Sul punto, tuttavia, occorre rilevare che, secondo la Corte di Giustizia, gli Stati membri possono introdurre misure, anche presuntive, che comportino una restrizione della libertà di stabilimento, alla duplice condizione che dette misure:

 Siano dirette a contrastare costruzioni artificiose, finalizzate ad abusare di tale diritto, eludendo l’applicazione della legislazione nazionale;

 Siano tali da rispettare il principio di “proporzionalità”, ovvero il c.d. principio dell’utilità marginale: tutto ciò che non risponde al criterio di utilità marginale sfocia nell’eccesso rispetto a quanto necessario per ottenere il prefissato obbiettivo21 e, quindi, è censurabile in ambito

europeo.

In questa prospettiva, a parere della Commissione europea, l’inversione dell’onere della prova avrebbe potuto costituire una misura sproporzionata ed eccessiva rispetto al fine perseguito, in quanto confliggente con il “principio di proporzionalità” più volte affermato dalla Corte di Giustizia, secondo il quale, gli Stati membri devono ricorrere a mezzi che arrechino il minor pregiudizio possibile agli obbiettivi e ai principi stabiliti dalla normativa comunitaria.

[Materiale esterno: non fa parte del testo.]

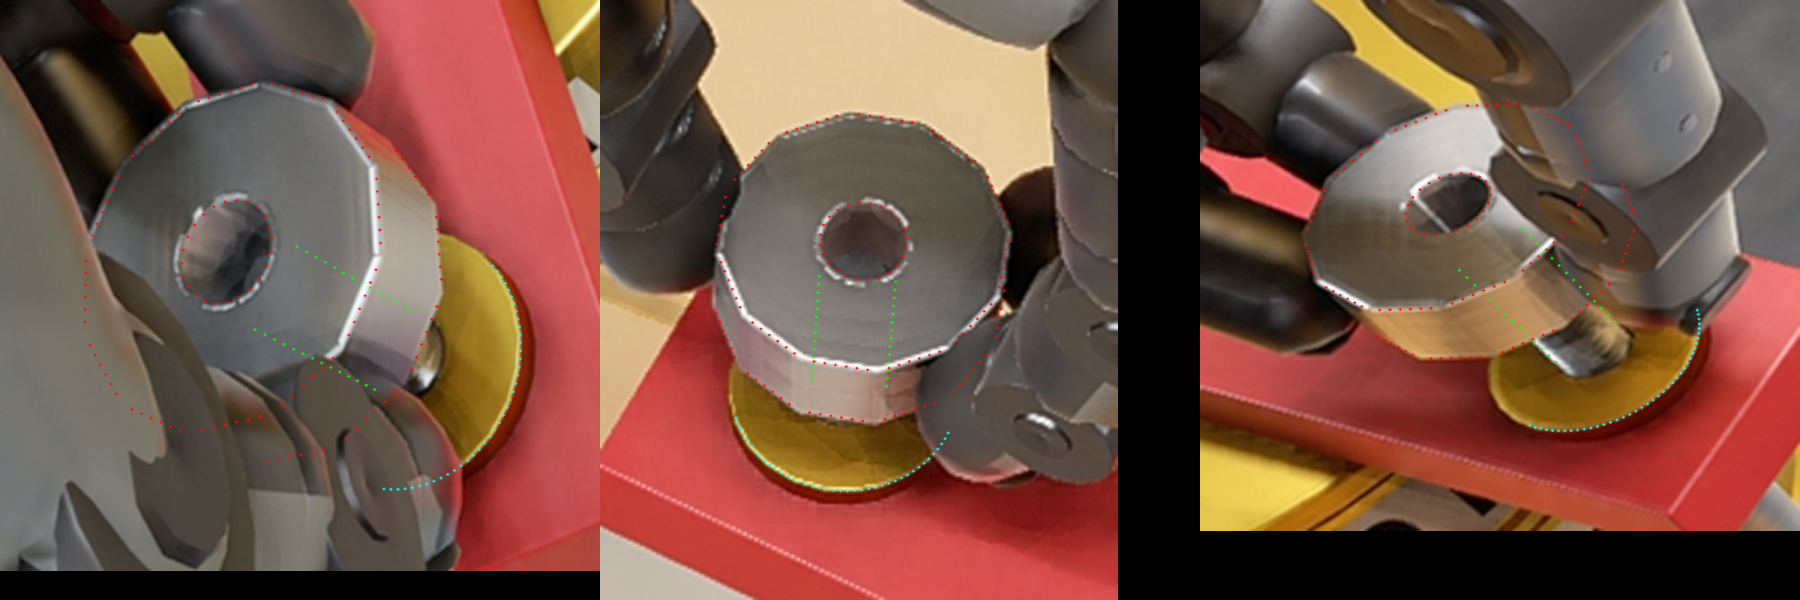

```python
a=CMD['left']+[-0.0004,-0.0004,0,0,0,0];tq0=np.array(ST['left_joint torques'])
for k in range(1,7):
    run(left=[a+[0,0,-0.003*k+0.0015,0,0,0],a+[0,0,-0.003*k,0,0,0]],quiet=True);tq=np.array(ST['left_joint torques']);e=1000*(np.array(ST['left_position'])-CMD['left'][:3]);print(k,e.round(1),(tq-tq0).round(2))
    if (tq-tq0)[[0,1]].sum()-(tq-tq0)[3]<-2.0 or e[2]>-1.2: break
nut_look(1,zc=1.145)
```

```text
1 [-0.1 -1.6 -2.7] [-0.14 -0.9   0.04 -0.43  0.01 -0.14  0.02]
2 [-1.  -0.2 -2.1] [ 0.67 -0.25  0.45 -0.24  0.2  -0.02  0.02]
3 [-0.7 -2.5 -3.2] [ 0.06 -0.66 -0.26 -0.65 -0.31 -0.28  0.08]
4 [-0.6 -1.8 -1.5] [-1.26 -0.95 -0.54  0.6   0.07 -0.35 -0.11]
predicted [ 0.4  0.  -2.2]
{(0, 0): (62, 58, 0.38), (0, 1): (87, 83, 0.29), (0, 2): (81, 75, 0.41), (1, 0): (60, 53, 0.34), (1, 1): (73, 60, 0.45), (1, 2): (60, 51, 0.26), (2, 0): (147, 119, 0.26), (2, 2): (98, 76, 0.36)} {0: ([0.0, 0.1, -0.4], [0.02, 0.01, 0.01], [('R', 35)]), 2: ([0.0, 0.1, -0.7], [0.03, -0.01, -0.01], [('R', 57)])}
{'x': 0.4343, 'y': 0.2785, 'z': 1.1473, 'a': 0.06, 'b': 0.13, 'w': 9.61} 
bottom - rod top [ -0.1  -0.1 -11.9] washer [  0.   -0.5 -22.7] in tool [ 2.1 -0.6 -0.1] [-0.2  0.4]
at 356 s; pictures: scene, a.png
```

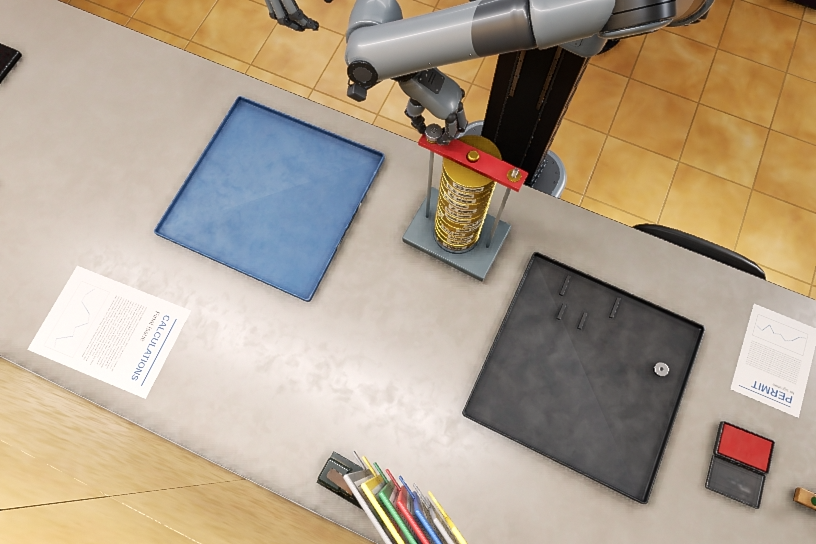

Ciò detto l’Agenzia delle Entrate ha sostenuto, argomentandola, la coerenza della presunzione di residenza di cui trattasi con l’indirizzo della Corte di Giustizia.

In particolare, nella circolare in commento, l’Agenzia delle Entrate ha dapprima richiamato l’orientamento assunto dalla Corte di Giustizia in due, specifici contesti22, da cui si sarebbe evinto il principio secondo cui

gli Stati membri sono liberi di determinare il criterio di collegamento di una società con il territorio dello Stato. Inoltre, qualora fosse latente o potenziale il rischio di evasione fiscale, le autorità nazionali competenti non possono limitarsi ad applicare i criteri generali predeterminati, ma devono procedere caso per caso, ad un esame generale dell’operazione, e tale esame deve poter essere oggetto di sindacato giurisdizionale.

21 Il principio di proporzionalità può essere considerato immanente negli ordinamenti giuridici sia di common law che di civil law, tanto da poterlo definire come un” grande principio costituzionale di carattere generale” (cfr in tal senso, Vassalli G., “Diritto penale e giurisprudenza costituzionale “, Napoli, 2006 ).

Costituisce l’alveo nel quale si dipanano i pubblici poteri, tra i quali anche il diritto tributario, e costituisce- nella pratica normativa- un criterio per valutare se l’intervento statale è arbitrario e “parametrato” all’insieme dei diritti soggettivi. 22 Sentenze emesse nell’ambito della Causa C-81/87 e della Causa C-208/00.

Alla luce di ciò la stessa Amministrazione finanziaria ha affermato che la possibilità di fornire la prova contraria garantisce una valutazione case by case e, quindi, il pieno rispetto del principio di proporzionalità, necessario per mitigare, secondo la Suprema Corte, la portata generale delle disposizioni antielusive.

Per quanto riguarda la compatibilità della norma con le Convenzioni contro le doppie imposizioni, l’ Agenzia delle Entrate ha affermato la piena compatibilità della presunzione di residenza con il regime delle Convenzioni internazionali, richiamando il Commentario al Modello OCSE di Convezione , secondo cui, peraltro, al fine di individuare la sede di direzione effettiva, deve aversi riguardo anche al luogo di svolgimento dell’attività principale ,in linea con un’osservazione formulata in tal senso dall’Italia.

In quest’ambito, è stato sottolineato come le Convenzioni contro le doppie imposizioni non interferiscono con i differenti criteri di collegamento soggettivo che ciascuno Stato seleziona per stabilire la residenza di un soggetto sul proprio territorio, limitandosi a indicare quali elementi e circostanze devono essere, prioritariamente, valutati in ipotesi di doppia residenza.

In definitiva, la “struttura presuntiva” è tale in quanto ammette la prova contraria e, parlando di “struttura”, evidentemente nulla aggiunge ai criteri sostanziali utili ad individuare la sede dell’amministrazione, cui gli accordi internazionali ed il Modello OCSE fanno riferimento.

La norma, quindi, non incide su cosa debba intendersi per place of effective management, che coincide con quanto sancito dal Modello OCSE, bensì mira a “facilitare” l’attività ispettiva attraverso un’innovazione/integrazione procedurale.